Aston Martin’s Awaited SUV Lands With Cash Balance Blinking Red
(Bloomberg) -- Aston Martin Lagonda Global Holdings Plc began production of its debut sport-utility vehicle, the linchpin to the struggling U.K. carmaker’s hopes to engineer a turnaround and repair its virus-battered balance sheet.
The $189,000 DBX is being assembled at Aston Martin’s factory in St. Athan, built on the former site of a defense ministry airfield. The manufacturer is looking to attack the ultra-luxury SUV segment occupied by the likes of Lamborghini’s Urus and Bentley’s Bentayga.

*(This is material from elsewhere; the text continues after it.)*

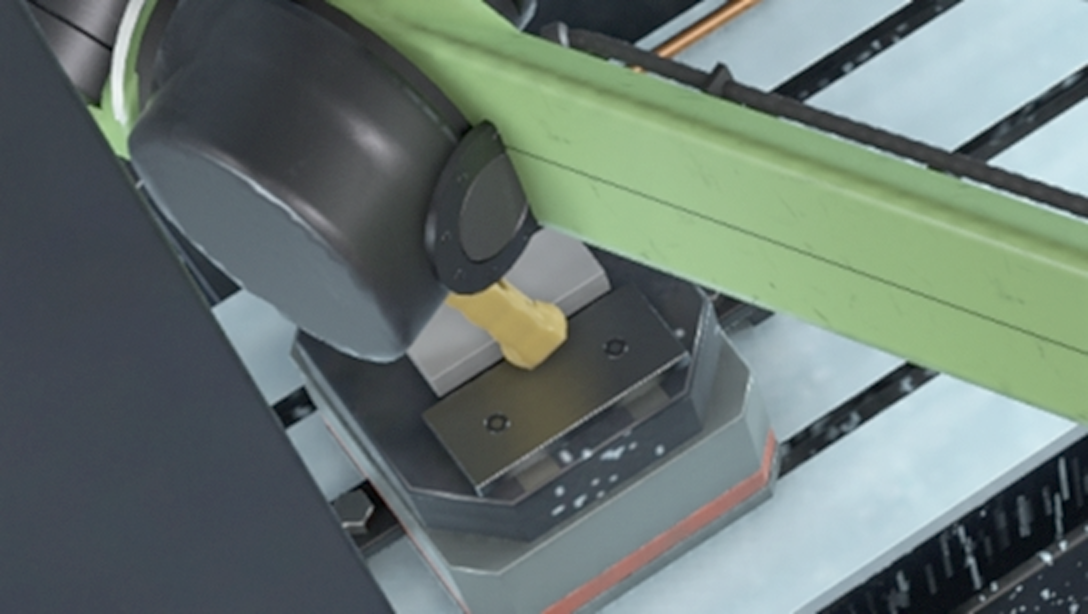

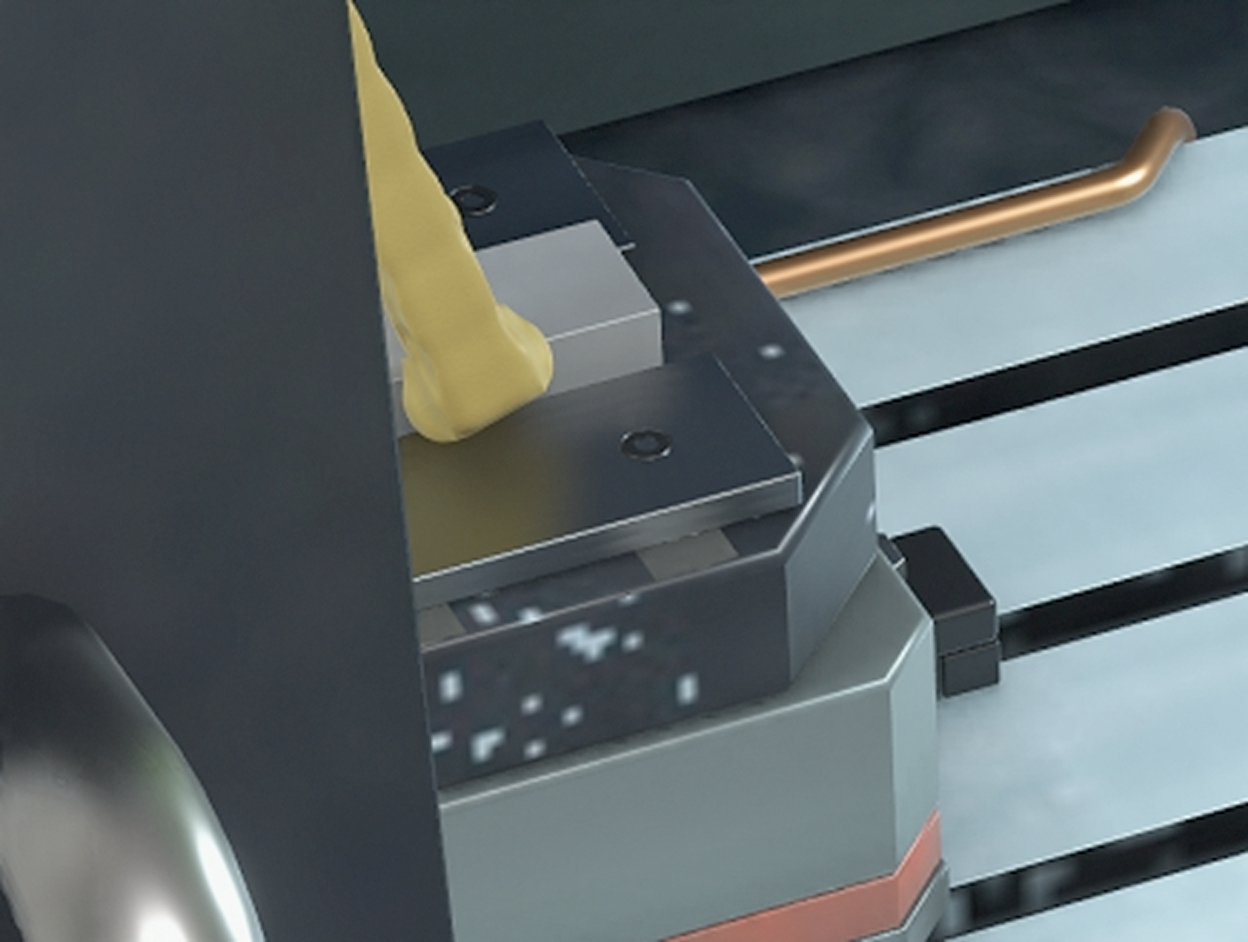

Lately, Aston Martin’s own finances have been under fire. In the months since Canadian billionaire Lawrence Stroll bailed out the carmaker at the beginning of the year, it has announced a CEO change and said it may need to seek more funding. Aston Martin shares have plunged more than 90% since their listing less than two years ago, failing to replicate Ferrari NV’s stock market success.
Tobias Moers, the former head of Daimler AG’s Mercedes-AMG performance division, will replace Andy Palmer as chief executive officer on Aug. 1. Moers, 54, will count on the DBX to boost sales in markets including China, where wealthy consumers’ preference to be driven by chauffeurs in roomier rides has helped high-priced SUVs catch on.